Although existing recommendation algorithms have been adopted in the major e-commerce sites [2], it still remains challenging in developing an effective tourism recommendation algorithms. The first challenge is how to improve the accuracy of the recommendation results to meet users’ need. Most of the recommended results remain at the landscape level recommendation, which ignores other tourism factors, such as cloth, food, accommodation and travel. The other challenge is how to develop one dynamic recommendation algorithm, which can take both the context and the personalization into the consideration. To tackle these challenges, this paper aims at proposing a new tourism recommender system which is able to generate accurate result and achieve dynamic recommendation by incorporating the context and personalization.

The main contribution of the paper are two-fold. First, we propose TRSO, a tourism recommender system based on attraction ontology.

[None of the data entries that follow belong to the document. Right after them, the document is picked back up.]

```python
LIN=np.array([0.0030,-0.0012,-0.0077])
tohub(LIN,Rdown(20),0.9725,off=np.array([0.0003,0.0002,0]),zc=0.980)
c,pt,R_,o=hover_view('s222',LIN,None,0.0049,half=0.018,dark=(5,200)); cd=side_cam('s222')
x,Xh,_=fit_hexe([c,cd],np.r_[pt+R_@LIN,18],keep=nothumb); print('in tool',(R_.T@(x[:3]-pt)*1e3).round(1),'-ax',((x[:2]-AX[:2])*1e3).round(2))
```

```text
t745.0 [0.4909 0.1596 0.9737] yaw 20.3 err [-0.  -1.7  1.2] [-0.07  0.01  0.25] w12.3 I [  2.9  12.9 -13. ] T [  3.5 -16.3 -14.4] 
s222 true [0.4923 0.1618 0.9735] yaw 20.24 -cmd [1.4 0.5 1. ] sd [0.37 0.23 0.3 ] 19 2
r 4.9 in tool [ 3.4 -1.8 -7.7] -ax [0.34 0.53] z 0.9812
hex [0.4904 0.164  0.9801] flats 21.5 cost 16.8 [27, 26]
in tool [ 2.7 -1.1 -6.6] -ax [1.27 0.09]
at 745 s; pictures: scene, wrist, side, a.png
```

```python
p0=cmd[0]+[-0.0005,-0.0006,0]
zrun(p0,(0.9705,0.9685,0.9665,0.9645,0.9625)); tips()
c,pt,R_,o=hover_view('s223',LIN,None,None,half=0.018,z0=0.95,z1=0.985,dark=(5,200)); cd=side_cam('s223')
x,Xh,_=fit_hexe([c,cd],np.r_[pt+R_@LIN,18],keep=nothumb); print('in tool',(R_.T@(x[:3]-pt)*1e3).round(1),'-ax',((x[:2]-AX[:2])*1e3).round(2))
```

In particular, we first adopt the association rules to identify the related users which avoids the problem of sparse matrix in collaborative filtering recommendation and reduces the time costs. Meanwhile, we construct the attraction ontology to provide a comprehensive definition and relationships among tourism concepts. Furthermore, we incorporate one hybrid recommendation approach by integrating the results derived from different types of users by applying different algorithms using the time factor, evaluation factor and the ontology. Second, we conduct extensive experiments to evaluate proposed algorithms and the experimental results indicate the superiorities of them over the traditional algorithms.

The rest of the paper is organized as follows. Section 2 introduces the tourism attractions ontology constructions. In Sect. 3, we introduce the TRSO system design as well as all the proposed algorithms. Sections 4 and 5 present our experimental evaluation and conclusion respectively.

2 Construction of Tourism Attractions Ontology

The ontology concept originated from the philosophy domain, which refers to the description of the object in existence in the world [4]. Recently, ontology theory has gradually appeared in the field of artificial intelligence, and has been widely applied in various contexts, such as the semantic web [5], intelligent information retrieval [6], and digital libraries [7]. However, there is still no clear definition of ontology today. The most widely quoted definition, proposed by Gruber et al. [8], is that “ontology is a clear specification of the conceptual model.” In a sense, ontology is used to describe concepts and the relationship among these concepts in a particular area or a more general area. By assigning reasonable, clear and unique definitions of concepts and relationships, ontology facilitates the communication between users and computers [9, 15, 16].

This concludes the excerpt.